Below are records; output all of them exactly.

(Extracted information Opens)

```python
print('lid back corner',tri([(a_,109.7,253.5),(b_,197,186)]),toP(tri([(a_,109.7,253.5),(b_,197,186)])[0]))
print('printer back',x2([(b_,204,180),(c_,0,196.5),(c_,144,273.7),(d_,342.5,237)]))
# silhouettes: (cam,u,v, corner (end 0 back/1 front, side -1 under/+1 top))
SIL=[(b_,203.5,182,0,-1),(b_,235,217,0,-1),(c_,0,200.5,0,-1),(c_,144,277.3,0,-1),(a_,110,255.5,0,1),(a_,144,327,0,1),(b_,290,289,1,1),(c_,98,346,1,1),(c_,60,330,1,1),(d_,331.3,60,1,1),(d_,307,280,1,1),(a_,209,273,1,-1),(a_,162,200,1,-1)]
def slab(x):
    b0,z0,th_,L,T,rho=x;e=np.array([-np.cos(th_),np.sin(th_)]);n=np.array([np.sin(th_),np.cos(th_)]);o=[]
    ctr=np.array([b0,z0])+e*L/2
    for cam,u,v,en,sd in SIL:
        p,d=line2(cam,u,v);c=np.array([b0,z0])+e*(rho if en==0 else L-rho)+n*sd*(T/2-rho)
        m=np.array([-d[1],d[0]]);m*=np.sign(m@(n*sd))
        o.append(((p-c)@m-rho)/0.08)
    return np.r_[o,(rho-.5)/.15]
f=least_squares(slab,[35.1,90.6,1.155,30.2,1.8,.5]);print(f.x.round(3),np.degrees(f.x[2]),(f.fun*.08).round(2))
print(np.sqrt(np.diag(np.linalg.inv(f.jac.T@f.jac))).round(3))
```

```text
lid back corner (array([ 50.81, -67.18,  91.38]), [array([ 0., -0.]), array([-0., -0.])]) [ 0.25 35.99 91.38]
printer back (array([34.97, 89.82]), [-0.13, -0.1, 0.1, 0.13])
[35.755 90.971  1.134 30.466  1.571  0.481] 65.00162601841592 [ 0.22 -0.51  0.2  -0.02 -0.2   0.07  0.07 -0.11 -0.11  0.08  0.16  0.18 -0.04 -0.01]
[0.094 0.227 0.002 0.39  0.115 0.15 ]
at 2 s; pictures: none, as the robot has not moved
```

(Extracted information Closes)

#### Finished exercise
```python
print('lid back corner',tri([(a_,109.7,253.5),(b_,197,186)]),toP(tri([(a_,109.7,253.5),(b_,197,186)])[0]))
print('printer back',x2([(b_,204,180),(c_,0,196.5),(c_,144,273.7),(d_,342.5,237)]))
# silhouettes: (cam,u,v, corner (end 0 back/1 front, side -1 under/+1 top))
SIL=[(b_,203.5,182,0,-1),(b_,235,217,0,-1),(c_,0,200.5,0,-1),(c_,144,277.3,0,-1),(a_,110,255.5,0,1),(a_,144,327,0,1),(b_,290,289,1,1),(c_,98,346,1,1),(c_,60,330,1,1),(d_,331.3,60,1,1),(d_,307,280,1,1),(a_,209,273,1,-1),(a_,162,200,1,-1)]
def slab(x):
    b0,z0,th_,L,T,rho=x;e=np.array([-np.cos(th_),np.sin(th_)]);n=np.array([np.sin(th_),np.cos(th_)]);o=[]
    ctr=np.array([b0,z0])+e*L/2
    for cam,u,v,en,sd in SIL:
        p,d=line2(cam,u,v);c=np.array([b0,z0])+e*(rho if en==0 else L-rho)+n*sd*(T/2-rho)
        m=np.array([-d[1],d[0]]);m*=np.sign(m@(n*sd))
        o.append(((p-c)@m-rho)/0.08)
    return np.r_[o,(rho-.5)/.15]
f=least_squares(slab,[35.1,90.6,1.155,30.2,1.8,.5]);print(f.x.round(3),np.degrees(f.x[2]),(f.fun*.08).round(2))
print(np.sqrt(np.diag(np.linalg.inv(f.jac.T@f.jac))).round(3))
```

```text
lid back corner (array([ 50.81, -67.18,  91.38]), [array([ 0., -0.]), array([-0., -0.])]) [ 0.25 35.99 91.38]
printer back (array([34.97, 89.82]), [-0.13, -0.1, 0.1, 0.13])
[35.755 90.971  1.134 30.466  1.571  0.481] 65.00162601841592 [ 0.22 -0.51  0.2  -0.02 -0.2   0.07  0.07 -0.11 -0.11  0.08  0.16  0.18 -0.04 -0.01]
[0.094 0.227 0.002 0.39  0.115 0.15 ]
at 2 s; pictures: none, as the robot has not moved
```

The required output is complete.